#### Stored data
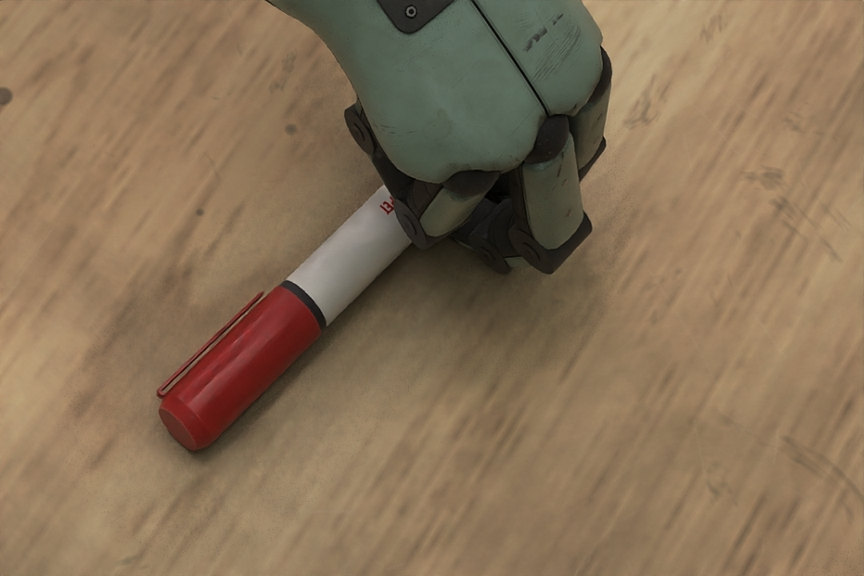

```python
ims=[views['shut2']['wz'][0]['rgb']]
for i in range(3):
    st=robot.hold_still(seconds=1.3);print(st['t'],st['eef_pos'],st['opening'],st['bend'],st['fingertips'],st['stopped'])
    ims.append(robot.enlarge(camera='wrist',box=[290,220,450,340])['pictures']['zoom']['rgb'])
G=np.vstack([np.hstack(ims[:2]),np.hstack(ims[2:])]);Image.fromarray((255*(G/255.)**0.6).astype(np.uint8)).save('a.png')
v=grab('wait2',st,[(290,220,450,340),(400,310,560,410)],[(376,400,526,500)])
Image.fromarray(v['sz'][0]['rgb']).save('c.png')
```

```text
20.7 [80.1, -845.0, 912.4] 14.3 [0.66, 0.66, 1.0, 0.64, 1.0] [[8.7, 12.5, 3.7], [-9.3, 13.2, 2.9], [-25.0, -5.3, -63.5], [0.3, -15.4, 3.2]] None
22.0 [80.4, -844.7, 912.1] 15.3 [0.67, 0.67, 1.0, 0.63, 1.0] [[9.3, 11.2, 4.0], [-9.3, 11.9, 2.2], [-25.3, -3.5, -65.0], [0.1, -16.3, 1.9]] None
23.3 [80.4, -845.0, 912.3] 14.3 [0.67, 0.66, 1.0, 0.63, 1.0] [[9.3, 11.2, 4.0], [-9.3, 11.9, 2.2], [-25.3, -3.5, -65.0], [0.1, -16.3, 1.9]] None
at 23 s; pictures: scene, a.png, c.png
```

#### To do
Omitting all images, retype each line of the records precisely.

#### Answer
```python
ims=[views['shut2']['wz'][0]['rgb']]
for i in range(3):
    st=robot.hold_still(seconds=1.3);print(st['t'],st['eef_pos'],st['opening'],st['bend'],st['fingertips'],st['stopped'])
    ims.append(robot.enlarge(camera='wrist',box=[290,220,450,340])['pictures']['zoom']['rgb'])
G=np.vstack([np.hstack(ims[:2]),np.hstack(ims[2:])]);Image.fromarray((255*(G/255.)**0.6).astype(np.uint8)).save('a.png')
v=grab('wait2',st,[(290,220,450,340),(400,310,560,410)],[(376,400,526,500)])
Image.fromarray(v['sz'][0]['rgb']).save('c.png')
```

```text
20.7 [80.1, -845.0, 912.4] 14.3 [0.66, 0.66, 1.0, 0.64, 1.0] [[8.7, 12.5, 3.7], [-9.3, 13.2, 2.9], [-25.0, -5.3, -63.5], [0.3, -15.4, 3.2]] None
22.0 [80.4, -844.7, 912.1] 15.3 [0.67, 0.67, 1.0, 0.63, 1.0] [[9.3, 11.2, 4.0], [-9.3, 11.9, 2.2], [-25.3, -3.5, -65.0], [0.1, -16.3, 1.9]] None
23.3 [80.4, -845.0, 912.3] 14.3 [0.67, 0.66, 1.0, 0.63, 1.0] [[9.3, 11.2, 4.0], [-9.3, 11.9, 2.2], [-25.3, -3.5, -65.0], [0.1, -16.3, 1.9]] None
at 23 s; pictures: scene, a.png, c.png
```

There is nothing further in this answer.